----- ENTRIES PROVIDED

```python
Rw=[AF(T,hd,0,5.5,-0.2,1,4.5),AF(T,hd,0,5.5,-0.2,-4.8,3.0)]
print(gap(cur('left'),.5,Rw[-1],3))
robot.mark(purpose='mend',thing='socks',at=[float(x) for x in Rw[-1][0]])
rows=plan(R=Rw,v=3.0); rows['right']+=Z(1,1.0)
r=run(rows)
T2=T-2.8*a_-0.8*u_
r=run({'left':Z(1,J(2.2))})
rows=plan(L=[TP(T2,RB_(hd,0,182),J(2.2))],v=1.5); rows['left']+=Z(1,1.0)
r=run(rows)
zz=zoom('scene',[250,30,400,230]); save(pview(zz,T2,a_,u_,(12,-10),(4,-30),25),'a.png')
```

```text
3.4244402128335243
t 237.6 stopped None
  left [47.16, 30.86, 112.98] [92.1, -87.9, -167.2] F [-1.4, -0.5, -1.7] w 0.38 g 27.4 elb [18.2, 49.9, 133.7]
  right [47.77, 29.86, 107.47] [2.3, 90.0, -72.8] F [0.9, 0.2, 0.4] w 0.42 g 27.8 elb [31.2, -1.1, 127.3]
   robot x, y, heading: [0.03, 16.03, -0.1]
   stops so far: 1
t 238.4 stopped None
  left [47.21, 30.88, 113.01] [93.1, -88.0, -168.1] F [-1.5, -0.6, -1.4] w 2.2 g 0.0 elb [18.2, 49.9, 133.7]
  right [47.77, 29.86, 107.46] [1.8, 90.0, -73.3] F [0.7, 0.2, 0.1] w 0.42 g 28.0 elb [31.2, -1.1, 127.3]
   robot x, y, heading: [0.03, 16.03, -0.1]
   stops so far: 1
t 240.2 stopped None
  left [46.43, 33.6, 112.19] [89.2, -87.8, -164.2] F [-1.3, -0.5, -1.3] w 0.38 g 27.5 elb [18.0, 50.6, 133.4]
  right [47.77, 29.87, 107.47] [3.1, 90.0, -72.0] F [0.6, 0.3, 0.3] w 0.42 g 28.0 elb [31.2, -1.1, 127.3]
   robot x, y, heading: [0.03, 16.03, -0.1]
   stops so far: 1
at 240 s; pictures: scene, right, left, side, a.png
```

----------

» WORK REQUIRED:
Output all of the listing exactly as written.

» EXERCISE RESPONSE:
```python
Rw=[AF(T,hd,0,5.5,-0.2,1,4.5),AF(T,hd,0,5.5,-0.2,-4.8,3.0)]
print(gap(cur('left'),.5,Rw[-1],3))
robot.mark(purpose='mend',thing='socks',at=[float(x) for x in Rw[-1][0]])
rows=plan(R=Rw,v=3.0); rows['right']+=Z(1,1.0)
r=run(rows)
T2=T-2.8*a_-0.8*u_
r=run({'left':Z(1,J(2.2))})
rows=plan(L=[TP(T2,RB_(hd,0,182),J(2.2))],v=1.5); rows['left']+=Z(1,1.0)
r=run(rows)
zz=zoom('scene',[250,30,400,230]); save(pview(zz,T2,a_,u_,(12,-10),(4,-30),25),'a.png')
```

```text
3.4244402128335243
t 237.6 stopped None
  left [47.16, 30.86, 112.98] [92.1, -87.9, -167.2] F [-1.4, -0.5, -1.7] w 0.38 g 27.4 elb [18.2, 49.9, 133.7]
  right [47.77, 29.86, 107.47] [2.3, 90.0, -72.8] F [0.9, 0.2, 0.4] w 0.42 g 27.8 elb [31.2, -1.1, 127.3]
   robot x, y, heading: [0.03, 16.03, -0.1]
   stops so far: 1
t 238.4 stopped None
  left [47.21, 30.88, 113.01] [93.1, -88.0, -168.1] F [-1.5, -0.6, -1.4] w 2.2 g 0.0 elb [18.2, 49.9, 133.7]
  right [47.77, 29.86, 107.46] [1.8, 90.0, -73.3] F [0.7, 0.2, 0.1] w 0.42 g 28.0 elb [31.2, -1.1, 127.3]
   robot x, y, heading: [0.03, 16.03, -0.1]
   stops so far: 1
t 240.2 stopped None
  left [46.43, 33.6, 112.19] [89.2, -87.8, -164.2] F [-1.3, -0.5, -1.3] w 0.38 g 27.5 elb [18.0, 50.6, 133.4]
  right [47.77, 29.87, 107.47] [3.1, 90.0, -72.0] F [0.6, 0.3, 0.3] w 0.42 g 28.0 elb [31.2, -1.1, 127.3]
   robot x, y, heading: [0.03, 16.03, -0.1]
   stops so far: 1
at 240 s; pictures: scene, right, left, side, a.png
```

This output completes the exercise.